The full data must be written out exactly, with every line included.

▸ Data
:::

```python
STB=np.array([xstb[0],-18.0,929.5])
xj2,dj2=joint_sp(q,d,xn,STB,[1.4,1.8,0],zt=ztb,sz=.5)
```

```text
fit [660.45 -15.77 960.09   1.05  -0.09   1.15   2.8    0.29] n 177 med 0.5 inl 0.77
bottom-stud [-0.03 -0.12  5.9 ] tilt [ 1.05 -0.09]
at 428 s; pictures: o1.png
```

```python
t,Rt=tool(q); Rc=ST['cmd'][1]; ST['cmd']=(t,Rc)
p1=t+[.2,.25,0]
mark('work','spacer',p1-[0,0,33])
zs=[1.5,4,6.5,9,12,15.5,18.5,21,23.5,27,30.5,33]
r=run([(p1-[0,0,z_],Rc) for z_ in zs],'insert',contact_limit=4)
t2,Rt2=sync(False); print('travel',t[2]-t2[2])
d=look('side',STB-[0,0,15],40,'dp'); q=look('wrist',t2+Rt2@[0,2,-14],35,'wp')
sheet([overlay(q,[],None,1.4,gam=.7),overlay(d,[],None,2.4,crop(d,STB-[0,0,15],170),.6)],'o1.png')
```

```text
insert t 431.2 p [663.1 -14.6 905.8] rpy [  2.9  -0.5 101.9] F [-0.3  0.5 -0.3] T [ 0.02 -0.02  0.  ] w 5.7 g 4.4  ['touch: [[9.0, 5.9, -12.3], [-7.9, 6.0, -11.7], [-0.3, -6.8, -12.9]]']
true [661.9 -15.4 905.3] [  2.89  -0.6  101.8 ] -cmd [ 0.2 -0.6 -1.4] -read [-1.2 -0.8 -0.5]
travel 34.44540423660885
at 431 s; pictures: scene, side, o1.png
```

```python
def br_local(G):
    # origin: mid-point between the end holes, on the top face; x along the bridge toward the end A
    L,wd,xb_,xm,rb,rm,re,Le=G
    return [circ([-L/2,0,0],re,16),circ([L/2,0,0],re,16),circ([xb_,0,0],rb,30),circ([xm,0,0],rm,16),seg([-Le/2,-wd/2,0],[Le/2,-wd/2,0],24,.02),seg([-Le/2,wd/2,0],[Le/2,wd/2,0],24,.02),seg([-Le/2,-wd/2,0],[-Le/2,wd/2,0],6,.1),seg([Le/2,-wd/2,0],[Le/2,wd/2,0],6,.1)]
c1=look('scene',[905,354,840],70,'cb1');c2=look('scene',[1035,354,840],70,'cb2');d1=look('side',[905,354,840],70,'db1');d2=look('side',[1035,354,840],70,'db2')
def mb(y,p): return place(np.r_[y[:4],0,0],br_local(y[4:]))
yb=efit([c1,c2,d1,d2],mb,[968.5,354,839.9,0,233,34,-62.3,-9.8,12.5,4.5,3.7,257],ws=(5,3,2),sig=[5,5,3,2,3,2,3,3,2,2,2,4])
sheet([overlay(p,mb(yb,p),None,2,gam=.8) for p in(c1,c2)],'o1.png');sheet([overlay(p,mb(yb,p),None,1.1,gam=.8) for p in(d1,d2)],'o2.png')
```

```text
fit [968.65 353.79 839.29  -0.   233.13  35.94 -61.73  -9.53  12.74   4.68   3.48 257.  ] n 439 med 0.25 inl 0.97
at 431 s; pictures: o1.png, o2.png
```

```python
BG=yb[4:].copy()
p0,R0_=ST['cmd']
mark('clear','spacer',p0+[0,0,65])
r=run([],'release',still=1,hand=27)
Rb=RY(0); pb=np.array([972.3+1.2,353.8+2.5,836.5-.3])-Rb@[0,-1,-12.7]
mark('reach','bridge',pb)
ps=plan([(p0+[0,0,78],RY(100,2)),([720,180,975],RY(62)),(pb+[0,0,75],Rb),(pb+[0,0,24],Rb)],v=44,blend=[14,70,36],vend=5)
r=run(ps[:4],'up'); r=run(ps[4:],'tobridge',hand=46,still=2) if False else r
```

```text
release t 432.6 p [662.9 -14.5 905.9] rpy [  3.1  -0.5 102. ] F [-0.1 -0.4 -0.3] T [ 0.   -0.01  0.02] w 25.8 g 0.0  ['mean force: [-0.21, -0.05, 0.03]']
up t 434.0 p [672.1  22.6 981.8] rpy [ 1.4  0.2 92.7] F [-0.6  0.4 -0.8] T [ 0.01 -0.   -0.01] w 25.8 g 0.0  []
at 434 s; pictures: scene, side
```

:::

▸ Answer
```python
STB=np.array([xstb[0],-18.0,929.5])
xj2,dj2=joint_sp(q,d,xn,STB,[1.4,1.8,0],zt=ztb,sz=.5)
```

```text
fit [660.45 -15.77 960.09   1.05  -0.09   1.15   2.8    0.29] n 177 med 0.5 inl 0.77
bottom-stud [-0.03 -0.12  5.9 ] tilt [ 1.05 -0.09]
at 428 s; pictures: o1.png
```

```python
t,Rt=tool(q); Rc=ST['cmd'][1]; ST['cmd']=(t,Rc)
p1=t+[.2,.25,0]
mark('work','spacer',p1-[0,0,33])
zs=[1.5,4,6.5,9,12,15.5,18.5,21,23.5,27,30.5,33]
r=run([(p1-[0,0,z_],Rc) for z_ in zs],'insert',contact_limit=4)
t2,Rt2=sync(False); print('travel',t[2]-t2[2])
d=look('side',STB-[0,0,15],40,'dp'); q=look('wrist',t2+Rt2@[0,2,-14],35,'wp')
sheet([overlay(q,[],None,1.4,gam=.7),overlay(d,[],None,2.4,crop(d,STB-[0,0,15],170),.6)],'o1.png')
```

```text
insert t 431.2 p [663.1 -14.6 905.8] rpy [  2.9  -0.5 101.9] F [-0.3  0.5 -0.3] T [ 0.02 -0.02  0.  ] w 5.7 g 4.4  ['touch: [[9.0, 5.9, -12.3], [-7.9, 6.0, -11.7], [-0.3, -6.8, -12.9]]']
true [661.9 -15.4 905.3] [  2.89  -0.6  101.8 ] -cmd [ 0.2 -0.6 -1.4] -read [-1.2 -0.8 -0.5]
travel 34.44540423660885
at 431 s; pictures: scene, side, o1.png
```

```python
def br_local(G):
    # origin: mid-point between the end holes, on the top face; x along the bridge toward the end A
    L,wd,xb_,xm,rb,rm,re,Le=G
    return [circ([-L/2,0,0],re,16),circ([L/2,0,0],re,16),circ([xb_,0,0],rb,30),circ([xm,0,0],rm,16),seg([-Le/2,-wd/2,0],[Le/2,-wd/2,0],24,.02),seg([-Le/2,wd/2,0],[Le/2,wd/2,0],24,.02),seg([-Le/2,-wd/2,0],[-Le/2,wd/2,0],6,.1),seg([Le/2,-wd/2,0],[Le/2,wd/2,0],6,.1)]
c1=look('scene',[905,354,840],70,'cb1');c2=look('scene',[1035,354,840],70,'cb2');d1=look('side',[905,354,840],70,'db1');d2=look('side',[1035,354,840],70,'db2')
def mb(y,p): return place(np.r_[y[:4],0,0],br_local(y[4:]))
yb=efit([c1,c2,d1,d2],mb,[968.5,354,839.9,0,233,34,-62.3,-9.8,12.5,4.5,3.7,257],ws=(5,3,2),sig=[5,5,3,2,3,2,3,3,2,2,2,4])
sheet([overlay(p,mb(yb,p),None,2,gam=.8) for p in(c1,c2)],'o1.png');sheet([overlay(p,mb(yb,p),None,1.1,gam=.8) for p in(d1,d2)],'o2.png')
```

```text
fit [968.65 353.79 839.29  -0.   233.13  35.94 -61.73  -9.53  12.74   4.68   3.48 257.  ] n 439 med 0.25 inl 0.97
at 431 s; pictures: o1.png, o2.png
```

```python
BG=yb[4:].copy()
p0,R0_=ST['cmd']
mark('clear','spacer',p0+[0,0,65])
r=run([],'release',still=1,hand=27)
Rb=RY(0); pb=np.array([972.3+1.2,353.8+2.5,836.5-.3])-Rb@[0,-1,-12.7]
mark('reach','bridge',pb)
ps=plan([(p0+[0,0,78],RY(100,2)),([720,180,975],RY(62)),(pb+[0,0,75],Rb),(pb+[0,0,24],Rb)],v=44,blend=[14,70,36],vend=5)
r=run(ps[:4],'up'); r=run(ps[4:],'tobridge',hand=46,still=2) if False else r
```

```text
release t 432.6 p [662.9 -14.5 905.9] rpy [  3.1  -0.5 102. ] F [-0.1 -0.4 -0.3] T [ 0.   -0.01  0.02] w 25.8 g 0.0  ['mean force: [-0.21, -0.05, 0.03]']
up t 434.0 p [672.1  22.6 981.8] rpy [ 1.4  0.2 92.7] F [-0.6  0.4 -0.8] T [ 0.01 -0.   -0.01] w 25.8 g 0.0  []
at 434 s; pictures: scene, side
```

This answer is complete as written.